Here's what a typical day looks like on my plate:

Breakfast

  • 1 x boiled egg
  • ½ avocado
  • Handful of cherry tomatoes
  • Squeeze of lemon juice

Snacks

  • 3 tbs Greek yoghurt
  • Handful of berries
  • 3 tsp chia seeds
  • 7 almonds

Or

  • Capsicum or carrot with some sliced turkey

Or

  • 2 x Ryvita slices
  • 1/2 avocado

Lunch and Dinner

  • Beef, chicken, tuna or turkey salad. Salad includes: kale, quinoa, tomato, avocado, cucumber, beetroot, fetta, capsicum, sweet potato, fresh chilli, seasonal herbs

Dessert

I eat each of my meals at the same time every day.
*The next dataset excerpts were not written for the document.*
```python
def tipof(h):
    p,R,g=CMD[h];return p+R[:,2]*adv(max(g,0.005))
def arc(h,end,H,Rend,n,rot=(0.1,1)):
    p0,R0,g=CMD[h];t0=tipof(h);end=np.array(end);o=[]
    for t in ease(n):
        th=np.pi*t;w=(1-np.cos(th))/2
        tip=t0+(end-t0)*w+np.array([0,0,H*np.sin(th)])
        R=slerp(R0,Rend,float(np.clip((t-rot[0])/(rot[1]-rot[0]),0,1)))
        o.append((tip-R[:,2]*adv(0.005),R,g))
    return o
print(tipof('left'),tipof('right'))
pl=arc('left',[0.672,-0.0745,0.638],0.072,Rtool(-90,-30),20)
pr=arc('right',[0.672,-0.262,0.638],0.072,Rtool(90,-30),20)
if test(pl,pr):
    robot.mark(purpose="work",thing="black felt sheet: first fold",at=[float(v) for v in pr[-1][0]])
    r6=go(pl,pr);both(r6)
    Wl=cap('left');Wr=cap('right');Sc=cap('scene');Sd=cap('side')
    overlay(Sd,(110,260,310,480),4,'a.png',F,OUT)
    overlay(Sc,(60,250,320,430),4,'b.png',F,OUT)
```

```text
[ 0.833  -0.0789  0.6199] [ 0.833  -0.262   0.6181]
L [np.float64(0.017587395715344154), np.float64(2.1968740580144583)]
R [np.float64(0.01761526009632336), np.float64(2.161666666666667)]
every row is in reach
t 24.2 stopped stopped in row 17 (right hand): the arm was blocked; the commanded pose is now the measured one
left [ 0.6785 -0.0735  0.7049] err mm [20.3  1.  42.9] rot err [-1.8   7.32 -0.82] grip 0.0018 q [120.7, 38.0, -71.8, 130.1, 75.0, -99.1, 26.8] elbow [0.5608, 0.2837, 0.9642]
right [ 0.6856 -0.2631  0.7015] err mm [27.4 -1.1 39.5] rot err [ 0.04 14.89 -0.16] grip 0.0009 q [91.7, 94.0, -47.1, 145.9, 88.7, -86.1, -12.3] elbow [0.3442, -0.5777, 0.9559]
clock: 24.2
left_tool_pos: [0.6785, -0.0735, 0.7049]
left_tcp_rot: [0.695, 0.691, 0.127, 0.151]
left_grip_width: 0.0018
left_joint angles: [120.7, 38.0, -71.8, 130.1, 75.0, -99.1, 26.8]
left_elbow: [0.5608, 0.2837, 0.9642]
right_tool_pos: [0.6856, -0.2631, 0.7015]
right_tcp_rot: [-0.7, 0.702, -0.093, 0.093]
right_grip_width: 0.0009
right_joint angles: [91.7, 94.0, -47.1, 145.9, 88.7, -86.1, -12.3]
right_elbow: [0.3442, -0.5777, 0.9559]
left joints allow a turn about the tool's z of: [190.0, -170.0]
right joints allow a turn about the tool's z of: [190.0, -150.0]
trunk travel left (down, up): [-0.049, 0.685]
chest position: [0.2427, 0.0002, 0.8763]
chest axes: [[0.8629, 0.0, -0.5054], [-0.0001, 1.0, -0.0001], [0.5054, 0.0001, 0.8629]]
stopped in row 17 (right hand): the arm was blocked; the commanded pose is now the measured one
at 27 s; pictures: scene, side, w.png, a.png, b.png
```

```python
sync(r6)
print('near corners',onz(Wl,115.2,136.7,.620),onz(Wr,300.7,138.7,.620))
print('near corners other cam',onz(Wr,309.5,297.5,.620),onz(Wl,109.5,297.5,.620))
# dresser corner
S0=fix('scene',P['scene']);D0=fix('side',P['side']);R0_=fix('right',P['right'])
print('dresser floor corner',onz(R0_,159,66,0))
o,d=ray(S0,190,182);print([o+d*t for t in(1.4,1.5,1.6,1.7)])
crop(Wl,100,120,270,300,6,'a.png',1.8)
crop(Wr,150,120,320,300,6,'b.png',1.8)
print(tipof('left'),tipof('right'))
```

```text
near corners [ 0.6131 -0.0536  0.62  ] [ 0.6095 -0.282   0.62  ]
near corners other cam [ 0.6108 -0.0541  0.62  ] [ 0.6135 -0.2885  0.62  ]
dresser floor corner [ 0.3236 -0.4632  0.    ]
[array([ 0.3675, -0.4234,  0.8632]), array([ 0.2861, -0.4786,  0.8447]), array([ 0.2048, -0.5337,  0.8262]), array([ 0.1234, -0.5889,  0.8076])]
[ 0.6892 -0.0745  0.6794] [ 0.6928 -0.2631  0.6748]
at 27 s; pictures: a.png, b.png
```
Breakfast at 9 a.m., mid-morning snack is always at 11 a.m., lunch sees me eat at 1:30 p.m., my afternoon snack is usually around 4 p.m. and dinner is no later than 8 p.m. When I stick to this meal plan, things seem to work. I'm not skipping meals, I'm keeping my body fuelled and ready for a workout each day. For me it's all about routine and without it I fall of the wagon hard. Sounds obsessive but it's how I get the results I need, especially after a Christmas of over-indulging.